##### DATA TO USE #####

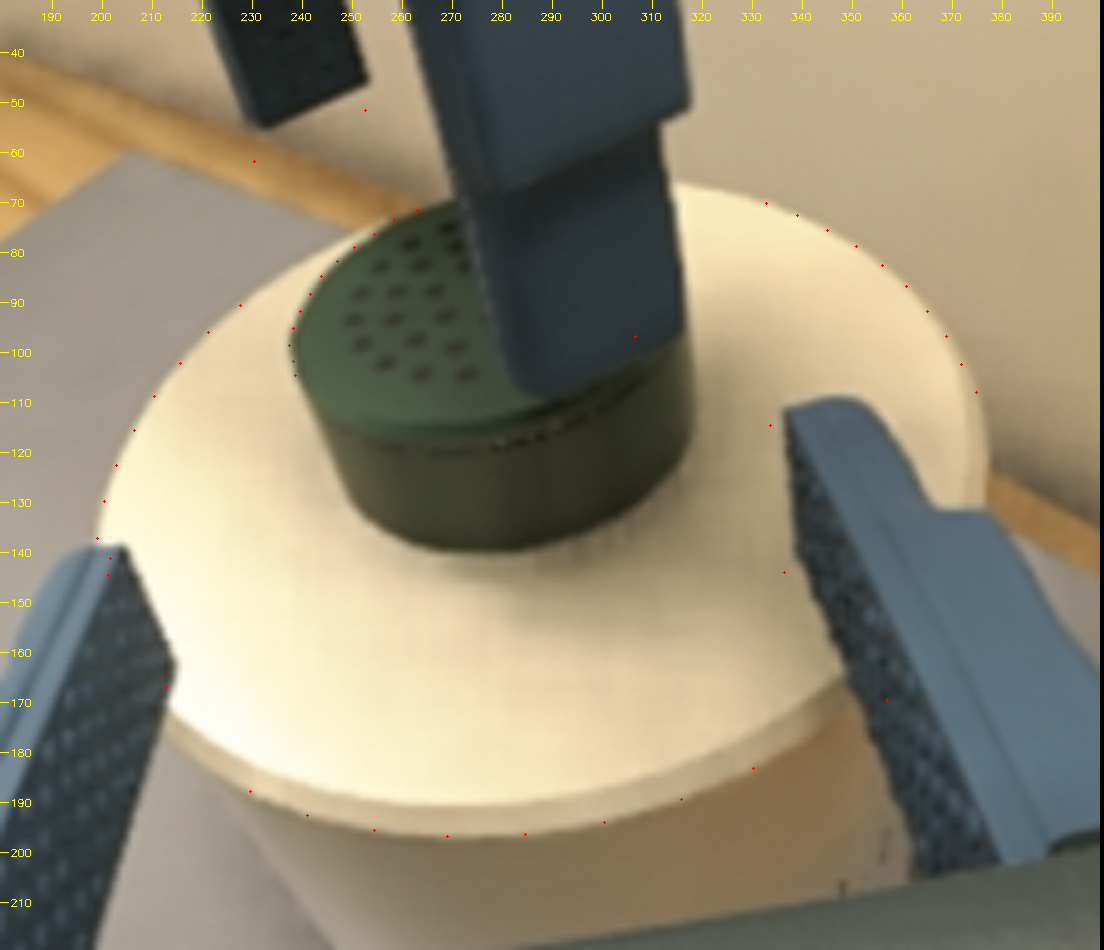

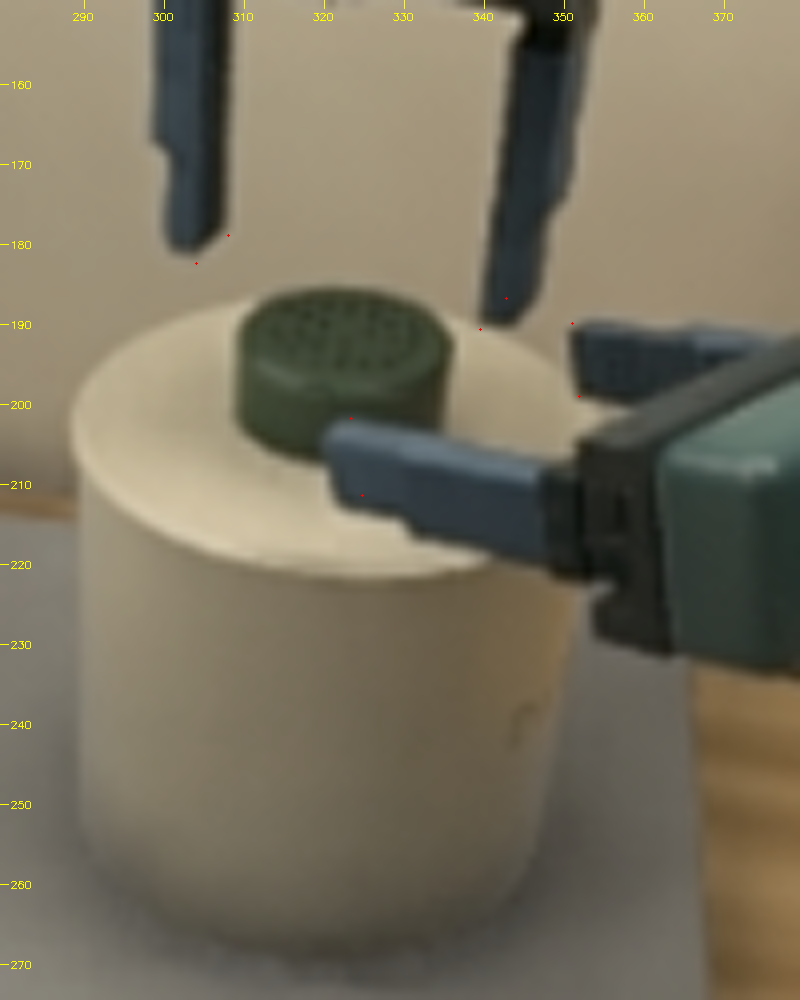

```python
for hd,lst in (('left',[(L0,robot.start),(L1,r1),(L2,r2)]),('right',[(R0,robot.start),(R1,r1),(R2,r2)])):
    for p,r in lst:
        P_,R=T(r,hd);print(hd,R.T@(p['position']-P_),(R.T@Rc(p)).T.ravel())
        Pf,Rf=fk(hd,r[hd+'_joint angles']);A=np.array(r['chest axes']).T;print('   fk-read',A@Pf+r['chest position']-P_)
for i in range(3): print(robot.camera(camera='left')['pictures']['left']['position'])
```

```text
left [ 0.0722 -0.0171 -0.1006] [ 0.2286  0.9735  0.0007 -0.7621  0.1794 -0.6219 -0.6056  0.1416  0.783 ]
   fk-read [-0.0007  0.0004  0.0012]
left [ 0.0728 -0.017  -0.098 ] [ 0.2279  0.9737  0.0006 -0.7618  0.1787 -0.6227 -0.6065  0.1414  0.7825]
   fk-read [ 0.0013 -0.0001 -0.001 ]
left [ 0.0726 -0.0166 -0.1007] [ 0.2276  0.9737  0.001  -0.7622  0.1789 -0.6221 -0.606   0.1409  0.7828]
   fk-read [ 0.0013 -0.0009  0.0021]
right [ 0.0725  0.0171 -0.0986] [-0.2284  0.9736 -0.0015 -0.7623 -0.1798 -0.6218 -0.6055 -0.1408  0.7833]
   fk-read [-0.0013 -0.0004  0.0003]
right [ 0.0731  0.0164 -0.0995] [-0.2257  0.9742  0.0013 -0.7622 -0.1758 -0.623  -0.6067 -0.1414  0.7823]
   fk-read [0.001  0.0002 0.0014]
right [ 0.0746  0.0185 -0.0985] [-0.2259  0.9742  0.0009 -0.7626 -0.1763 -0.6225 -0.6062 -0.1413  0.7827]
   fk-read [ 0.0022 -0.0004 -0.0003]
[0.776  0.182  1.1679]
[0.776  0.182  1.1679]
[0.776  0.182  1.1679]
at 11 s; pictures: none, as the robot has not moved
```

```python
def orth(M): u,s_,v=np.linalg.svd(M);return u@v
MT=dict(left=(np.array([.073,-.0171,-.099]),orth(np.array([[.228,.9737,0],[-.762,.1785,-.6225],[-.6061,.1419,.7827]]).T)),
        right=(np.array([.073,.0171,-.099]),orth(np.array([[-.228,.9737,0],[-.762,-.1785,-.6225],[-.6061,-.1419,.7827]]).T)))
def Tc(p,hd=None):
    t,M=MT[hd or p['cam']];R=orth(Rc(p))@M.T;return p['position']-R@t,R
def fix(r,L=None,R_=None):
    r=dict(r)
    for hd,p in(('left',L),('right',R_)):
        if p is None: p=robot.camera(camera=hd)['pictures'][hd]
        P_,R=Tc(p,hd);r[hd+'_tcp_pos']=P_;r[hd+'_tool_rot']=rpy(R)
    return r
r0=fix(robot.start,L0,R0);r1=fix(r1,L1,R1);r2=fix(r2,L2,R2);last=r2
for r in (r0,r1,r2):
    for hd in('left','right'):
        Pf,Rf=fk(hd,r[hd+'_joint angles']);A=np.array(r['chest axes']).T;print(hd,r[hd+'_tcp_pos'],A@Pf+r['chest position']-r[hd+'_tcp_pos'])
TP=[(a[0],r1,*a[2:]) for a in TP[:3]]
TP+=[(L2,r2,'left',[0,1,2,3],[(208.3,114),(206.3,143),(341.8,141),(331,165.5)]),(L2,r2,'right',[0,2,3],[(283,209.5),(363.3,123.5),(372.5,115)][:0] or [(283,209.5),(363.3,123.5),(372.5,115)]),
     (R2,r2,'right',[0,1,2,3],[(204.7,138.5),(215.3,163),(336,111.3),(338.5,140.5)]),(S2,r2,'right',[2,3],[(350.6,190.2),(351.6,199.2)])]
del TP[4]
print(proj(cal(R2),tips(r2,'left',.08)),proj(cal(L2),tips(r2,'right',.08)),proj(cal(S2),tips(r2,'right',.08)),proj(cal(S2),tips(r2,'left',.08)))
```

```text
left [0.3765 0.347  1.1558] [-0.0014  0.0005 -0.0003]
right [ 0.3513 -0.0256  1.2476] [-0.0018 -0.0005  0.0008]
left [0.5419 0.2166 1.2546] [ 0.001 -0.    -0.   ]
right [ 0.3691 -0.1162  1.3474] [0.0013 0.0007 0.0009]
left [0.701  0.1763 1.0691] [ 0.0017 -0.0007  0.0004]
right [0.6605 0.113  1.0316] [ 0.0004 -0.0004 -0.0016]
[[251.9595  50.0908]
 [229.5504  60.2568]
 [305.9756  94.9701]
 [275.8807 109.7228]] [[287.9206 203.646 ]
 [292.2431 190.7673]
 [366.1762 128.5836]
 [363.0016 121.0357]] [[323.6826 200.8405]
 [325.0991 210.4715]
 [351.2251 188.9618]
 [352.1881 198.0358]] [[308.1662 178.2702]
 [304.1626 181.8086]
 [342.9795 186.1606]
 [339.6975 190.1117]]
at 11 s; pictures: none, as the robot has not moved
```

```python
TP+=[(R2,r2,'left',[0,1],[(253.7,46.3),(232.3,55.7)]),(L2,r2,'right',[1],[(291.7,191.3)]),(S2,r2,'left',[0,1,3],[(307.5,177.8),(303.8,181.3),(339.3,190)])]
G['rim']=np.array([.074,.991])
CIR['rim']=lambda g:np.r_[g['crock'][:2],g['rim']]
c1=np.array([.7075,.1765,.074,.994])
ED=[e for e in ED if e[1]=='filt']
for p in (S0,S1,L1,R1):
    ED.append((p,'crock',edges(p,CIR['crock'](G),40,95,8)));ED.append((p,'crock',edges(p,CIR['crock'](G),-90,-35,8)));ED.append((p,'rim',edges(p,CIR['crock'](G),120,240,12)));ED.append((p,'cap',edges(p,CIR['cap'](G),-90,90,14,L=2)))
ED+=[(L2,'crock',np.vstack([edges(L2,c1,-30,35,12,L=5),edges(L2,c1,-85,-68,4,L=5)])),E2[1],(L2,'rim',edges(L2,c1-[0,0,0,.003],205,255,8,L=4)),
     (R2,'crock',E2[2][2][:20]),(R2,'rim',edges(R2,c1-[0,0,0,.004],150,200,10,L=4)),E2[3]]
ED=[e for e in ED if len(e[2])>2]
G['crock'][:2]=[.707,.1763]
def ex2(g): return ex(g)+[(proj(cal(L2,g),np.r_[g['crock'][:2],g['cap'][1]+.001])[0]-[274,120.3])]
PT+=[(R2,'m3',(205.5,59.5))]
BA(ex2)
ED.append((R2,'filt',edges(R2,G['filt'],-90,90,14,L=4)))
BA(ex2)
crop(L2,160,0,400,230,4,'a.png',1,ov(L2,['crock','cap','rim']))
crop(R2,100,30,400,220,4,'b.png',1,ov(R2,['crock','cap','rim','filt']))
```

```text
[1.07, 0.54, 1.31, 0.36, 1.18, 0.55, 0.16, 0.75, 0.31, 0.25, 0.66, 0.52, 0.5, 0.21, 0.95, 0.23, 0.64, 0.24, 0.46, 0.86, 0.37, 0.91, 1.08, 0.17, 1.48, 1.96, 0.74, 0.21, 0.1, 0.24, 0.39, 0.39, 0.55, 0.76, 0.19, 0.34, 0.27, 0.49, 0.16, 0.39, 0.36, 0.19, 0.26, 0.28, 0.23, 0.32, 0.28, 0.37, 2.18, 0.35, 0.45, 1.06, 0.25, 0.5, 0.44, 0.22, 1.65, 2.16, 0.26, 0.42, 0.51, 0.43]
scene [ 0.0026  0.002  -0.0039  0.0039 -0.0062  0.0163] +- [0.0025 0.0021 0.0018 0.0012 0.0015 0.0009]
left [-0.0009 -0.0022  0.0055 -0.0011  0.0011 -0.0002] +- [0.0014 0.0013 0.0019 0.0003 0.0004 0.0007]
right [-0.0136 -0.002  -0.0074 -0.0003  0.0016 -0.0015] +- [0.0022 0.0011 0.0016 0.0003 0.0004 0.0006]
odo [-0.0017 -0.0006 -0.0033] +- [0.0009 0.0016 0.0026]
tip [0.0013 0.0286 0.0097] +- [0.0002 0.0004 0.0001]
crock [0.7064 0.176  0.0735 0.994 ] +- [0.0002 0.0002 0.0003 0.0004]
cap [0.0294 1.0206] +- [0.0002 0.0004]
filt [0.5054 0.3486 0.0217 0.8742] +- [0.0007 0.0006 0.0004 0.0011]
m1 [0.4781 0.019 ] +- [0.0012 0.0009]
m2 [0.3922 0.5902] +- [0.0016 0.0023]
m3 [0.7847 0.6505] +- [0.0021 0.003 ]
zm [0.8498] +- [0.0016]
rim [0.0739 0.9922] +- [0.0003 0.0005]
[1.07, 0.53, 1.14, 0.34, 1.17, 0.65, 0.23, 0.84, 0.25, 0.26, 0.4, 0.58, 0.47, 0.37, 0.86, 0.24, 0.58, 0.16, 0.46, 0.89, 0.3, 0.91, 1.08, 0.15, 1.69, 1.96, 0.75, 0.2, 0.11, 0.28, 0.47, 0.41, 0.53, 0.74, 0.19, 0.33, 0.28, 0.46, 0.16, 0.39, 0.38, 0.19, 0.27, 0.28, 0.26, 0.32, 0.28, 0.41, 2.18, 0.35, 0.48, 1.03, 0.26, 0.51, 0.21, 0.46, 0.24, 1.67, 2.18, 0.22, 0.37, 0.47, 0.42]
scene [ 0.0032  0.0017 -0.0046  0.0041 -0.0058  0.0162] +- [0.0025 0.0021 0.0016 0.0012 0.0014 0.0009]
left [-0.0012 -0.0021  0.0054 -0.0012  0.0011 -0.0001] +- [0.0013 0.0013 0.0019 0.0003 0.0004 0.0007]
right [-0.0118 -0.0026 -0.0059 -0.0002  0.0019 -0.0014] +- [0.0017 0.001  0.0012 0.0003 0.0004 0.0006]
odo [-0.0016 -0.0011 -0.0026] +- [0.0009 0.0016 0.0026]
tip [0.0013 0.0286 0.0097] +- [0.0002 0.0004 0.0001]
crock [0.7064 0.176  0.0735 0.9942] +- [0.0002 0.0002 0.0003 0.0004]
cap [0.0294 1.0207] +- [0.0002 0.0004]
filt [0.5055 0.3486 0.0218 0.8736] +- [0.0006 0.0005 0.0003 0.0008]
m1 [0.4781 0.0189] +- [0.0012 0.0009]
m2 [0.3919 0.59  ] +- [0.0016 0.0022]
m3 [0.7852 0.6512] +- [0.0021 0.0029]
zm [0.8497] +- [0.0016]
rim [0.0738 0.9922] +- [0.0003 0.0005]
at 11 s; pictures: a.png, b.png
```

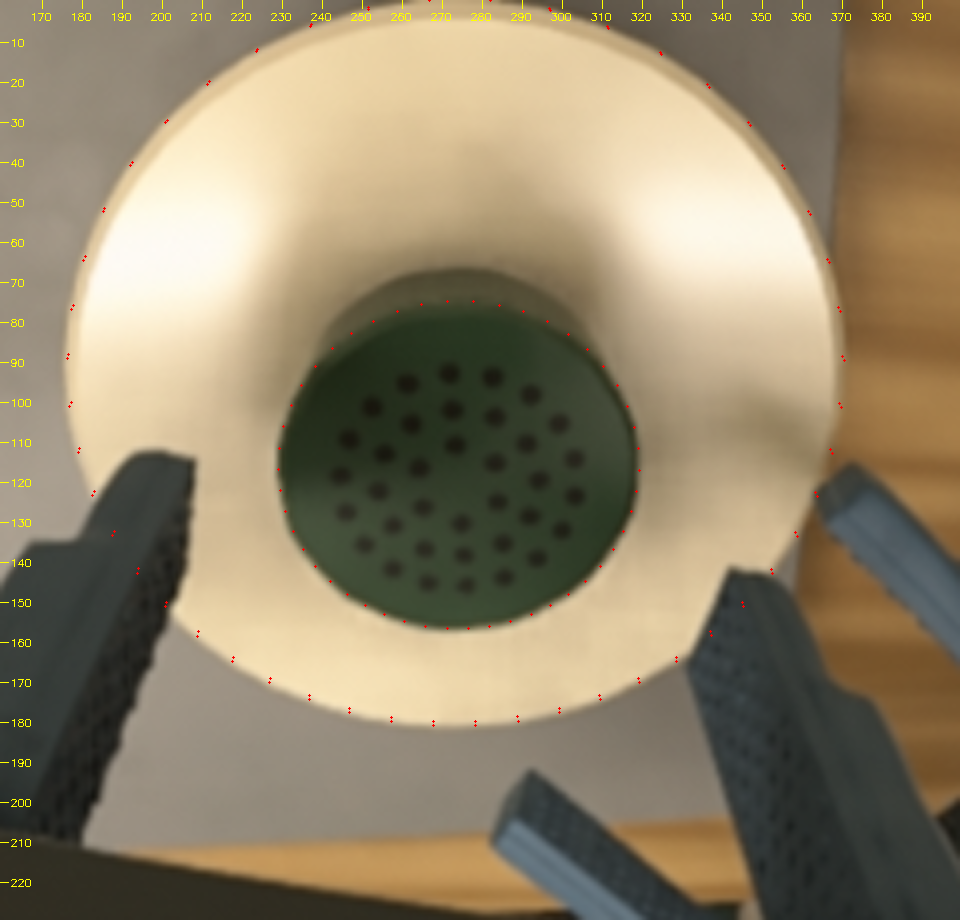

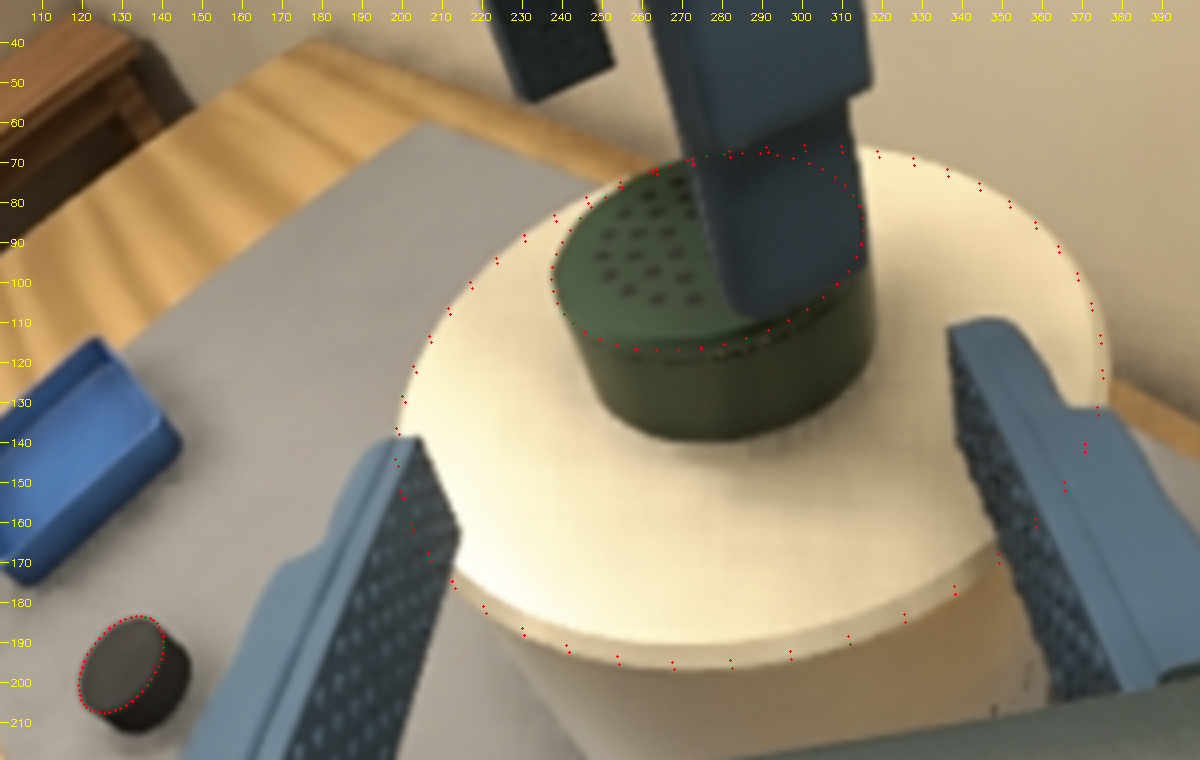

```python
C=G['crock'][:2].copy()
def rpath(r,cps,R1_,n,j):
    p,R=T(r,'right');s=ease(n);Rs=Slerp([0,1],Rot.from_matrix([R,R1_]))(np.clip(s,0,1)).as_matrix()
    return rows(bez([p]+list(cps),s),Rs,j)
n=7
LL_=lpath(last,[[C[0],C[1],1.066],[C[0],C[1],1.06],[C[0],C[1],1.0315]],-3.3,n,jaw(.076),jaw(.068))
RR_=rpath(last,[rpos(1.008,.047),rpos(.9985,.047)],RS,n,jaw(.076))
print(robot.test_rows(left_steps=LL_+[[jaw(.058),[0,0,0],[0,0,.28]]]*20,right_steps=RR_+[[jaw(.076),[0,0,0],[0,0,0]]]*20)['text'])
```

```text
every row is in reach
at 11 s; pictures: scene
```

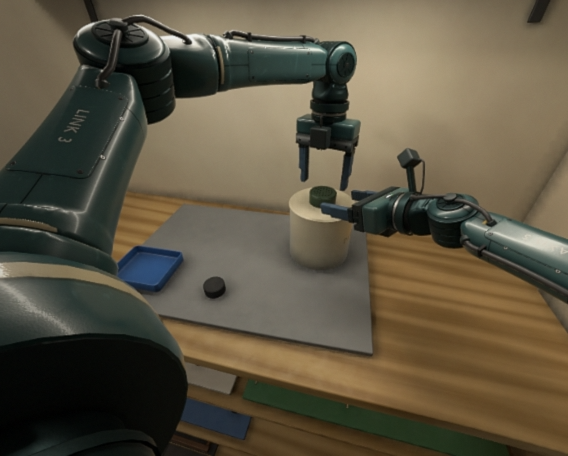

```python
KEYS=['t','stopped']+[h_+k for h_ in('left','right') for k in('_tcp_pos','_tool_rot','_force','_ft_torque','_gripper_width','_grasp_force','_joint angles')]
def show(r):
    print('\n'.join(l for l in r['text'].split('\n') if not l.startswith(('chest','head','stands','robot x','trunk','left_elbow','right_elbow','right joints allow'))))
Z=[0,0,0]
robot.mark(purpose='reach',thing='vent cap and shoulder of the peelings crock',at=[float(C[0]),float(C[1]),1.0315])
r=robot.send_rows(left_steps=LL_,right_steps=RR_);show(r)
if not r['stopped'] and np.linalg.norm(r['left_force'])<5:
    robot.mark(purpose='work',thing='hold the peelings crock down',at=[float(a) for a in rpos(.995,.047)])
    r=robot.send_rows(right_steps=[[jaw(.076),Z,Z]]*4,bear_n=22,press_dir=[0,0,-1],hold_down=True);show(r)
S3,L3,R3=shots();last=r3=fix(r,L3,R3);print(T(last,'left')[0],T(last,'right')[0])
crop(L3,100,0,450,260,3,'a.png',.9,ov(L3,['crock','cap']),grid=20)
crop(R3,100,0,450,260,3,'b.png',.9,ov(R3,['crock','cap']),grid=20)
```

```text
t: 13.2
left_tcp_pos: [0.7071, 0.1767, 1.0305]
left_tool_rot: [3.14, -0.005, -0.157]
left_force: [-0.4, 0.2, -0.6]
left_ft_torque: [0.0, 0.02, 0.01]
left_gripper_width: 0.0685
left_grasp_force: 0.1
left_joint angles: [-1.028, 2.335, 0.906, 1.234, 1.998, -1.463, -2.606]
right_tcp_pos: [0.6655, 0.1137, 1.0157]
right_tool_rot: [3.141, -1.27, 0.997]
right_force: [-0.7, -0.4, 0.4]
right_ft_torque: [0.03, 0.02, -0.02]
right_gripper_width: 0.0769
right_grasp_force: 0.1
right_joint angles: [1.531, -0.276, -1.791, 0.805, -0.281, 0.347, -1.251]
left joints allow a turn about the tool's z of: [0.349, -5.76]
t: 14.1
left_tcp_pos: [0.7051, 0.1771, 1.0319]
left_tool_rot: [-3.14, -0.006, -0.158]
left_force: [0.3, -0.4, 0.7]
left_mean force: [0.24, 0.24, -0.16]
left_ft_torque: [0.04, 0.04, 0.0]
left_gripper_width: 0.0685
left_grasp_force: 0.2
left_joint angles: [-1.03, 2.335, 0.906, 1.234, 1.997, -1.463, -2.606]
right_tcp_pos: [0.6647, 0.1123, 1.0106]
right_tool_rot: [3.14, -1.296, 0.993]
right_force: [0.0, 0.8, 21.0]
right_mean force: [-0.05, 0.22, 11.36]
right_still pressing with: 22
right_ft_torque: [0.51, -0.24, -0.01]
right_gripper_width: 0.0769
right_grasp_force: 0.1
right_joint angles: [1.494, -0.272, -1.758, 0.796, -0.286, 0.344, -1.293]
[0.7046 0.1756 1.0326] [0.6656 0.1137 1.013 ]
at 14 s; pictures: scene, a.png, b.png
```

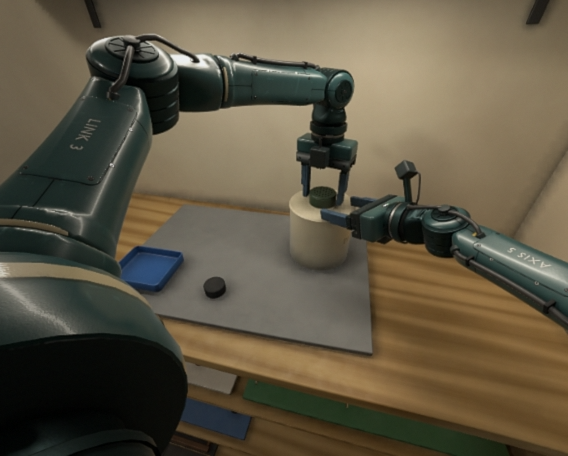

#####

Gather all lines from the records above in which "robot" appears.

for hd,lst in (('left',[(L0,robot.start),(L1,r1),(L2,r2)]),('right',[(R0,robot.start),(R1,r1),(R2,r2)])):
for i in range(3): print(robot.camera(camera='left')['pictures']['left']['position'])
at 11 s; pictures: none, as the robot has not moved
        if p is None: p=robot.camera(camera=hd)['pictures'][hd]
r0=fix(robot.start,L0,R0);r1=fix(r1,L1,R1);r2=fix(r2,L2,R2);last=r2
at 11 s; pictures: none, as the robot has not moved
print(robot.test_rows(left_steps=LL_+[[jaw(.058),[0,0,0],[0,0,.28]]]*20,right_steps=RR_+[[jaw(.076),[0,0,0],[0,0,0]]]*20)['text'])
    print('\n'.join(l for l in r['text'].split('\n') if not l.startswith(('chest','head','stands','robot x','trunk','left_elbow','right_elbow','right joints allow'))))
robot.mark(purpose='reach',thing='vent cap and shoulder of the peelings crock',at=[float(C[0]),float(C[1]),1.0315])
r=robot.send_rows(left_steps=LL_,right_steps=RR_);show(r)
    robot.mark(purpose='work',thing='hold the peelings crock down',at=[float(a) for a in rpos(.995,.047)])
    r=robot.send_rows(right_steps=[[jaw(.076),Z,Z]]*4,bear_n=22,press_dir=[0,0,-1],hold_down=True);show(r)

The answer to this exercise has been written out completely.